The federal regulations have set the standards for research. The University of Saint Thomas IRB determined that these federal standards be used for research involving all human subjects for these three reasons:
1) Research subjects for UST research deserve the same protections from research risk, no matter who sponsors the research.
2) Using these guidelines provides the best protection for researchers who can be assured that the research they are doing has been reviewed by the IRB who will help reduce risk to the subjects.
3) When the University requests federal funds for projects involving human subjects, part of the review process on those grants is the determination that UST has in place set principles and guidelines that govern the institution, its faculty, and staff. This is done to protect the rights and welfare of all human research subjects affiliated with the University, regardless of the funding source.
Must every student in my research course submit an application to the IRB?
No, when students conduct human subject research as a part of a classroom assignment, the instructor may wish to apply for approval for all the students so that each student need not apply individually for IRB approval. Classroom protocols must meet the requirements for exempt or expedited review only. If students are proposing research which needs full review, they must apply individually to the IRB for approval of their projects.
What must I include with my IRB application?
Include the IRB application form (in the document library at www.irbnet.org) signed by the appropriate parties, any and all consent forms, permission by the agency in which the research will be conducted (either on the agency form or on letterhead), and any surveys, questionnaires, or other research protocol which are part of the research. ALL materials are required to be submitted electronically to www.irbnet.org; no hard copies will be accepted.
Where can I get IRB forms?
The IRB application form and all other forms for all levels of review along with supporting documentation forms are in the document library at IRBnet.
What happens in an IRB Review?
The three levels of review are handled somewhat differently.
A proposal submitted under the exempt guidelines is reviewed by the IRB administrator to determine whether the research qualifies as exempt research.

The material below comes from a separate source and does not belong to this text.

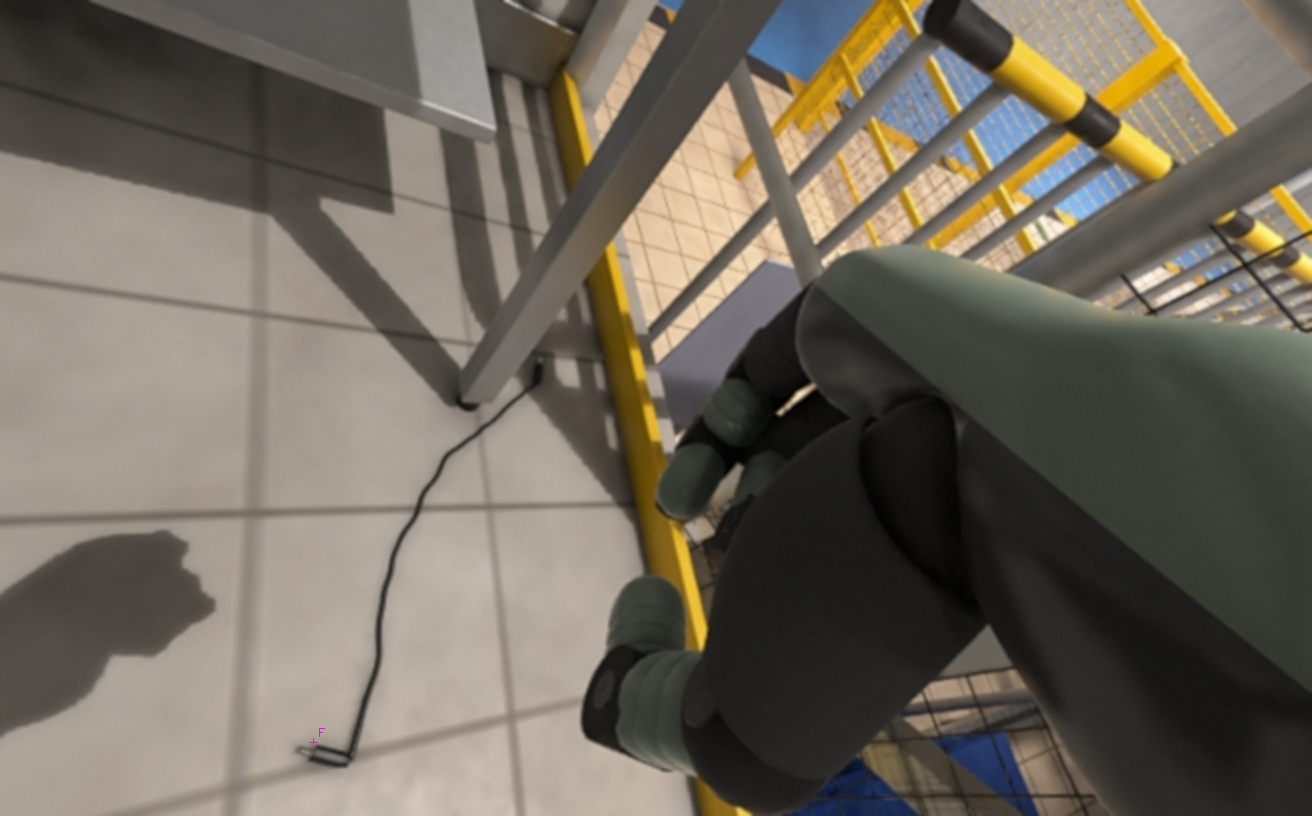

Two members of the IRB review anexpedited proposal to check for proper safeguards of subjects and to ensure that risks to subjects are minimal. Sometimes the reviewers will call or email the primary investigator with questions about the proposal. The reviewers discuss the proposal and make recommendations which are then forwarded to the primary investigator. A proposal which has serious concerns is referred to the full IRB for review.
Afull review proposal is reviewed by the entire IRB at a regularly scheduled meeting. The IRB discusses the proposal. If the primary investigator wishes, he or she may come to the meeting to answer questions. A vote is taken by the board. A simple majority of the board is needed to approve the proposal.
The IRB may approve, conditionally approve, defer, or disapprove a proposal. Conditional approval means that the proposal is acceptable in principle, but there are changes (often in the consent form or in what is explained to subjects) that need to be made before the research proceeds. If you receive conditional approval, your proposal will be returned to you via www.irbnet.org and you will be asked to make changes and resubmit. A deferral means that there is not enough information available for the board to make a determination; your proposal will be returned to you. A proposal that is deferred or disapproved may be resubmitted following revisions if the primary investigator wishes.
How long does an IRB review take?
An exempt review takes approximately one week.
How long is IRB approval good for?
All ongoing research must be reviewed at least once a year by at the same level of review. The IRB sets the frequency of review and may determine that some research should be reviewed more frequently. The IRB will notify primary investigators when to submit their research for review.
I have been conducting research on my topic for years, long before there was an IRB at St. Thomas. Do I need IRB approval?
Yes. All ongoing research must be reviewed at least annually. Once you have IRB approval for ongoing research you will need to complete and submit the continuing review form on IRBnet. If the IRB has not yet reviewed your ongoing research, you need to submit an application to the IRB.
Does an outcome assessment fall under IRB review?
No, outcome assessments and other such inquiry which aims to improve an organization or services to consumers is not considered research for purposes of IRB review. Nevertheless, it is important to carry out such activities under the ethical guidelines established by professional codes of ethics, coercion, maintaining confidentiality, voluntary participation, etc.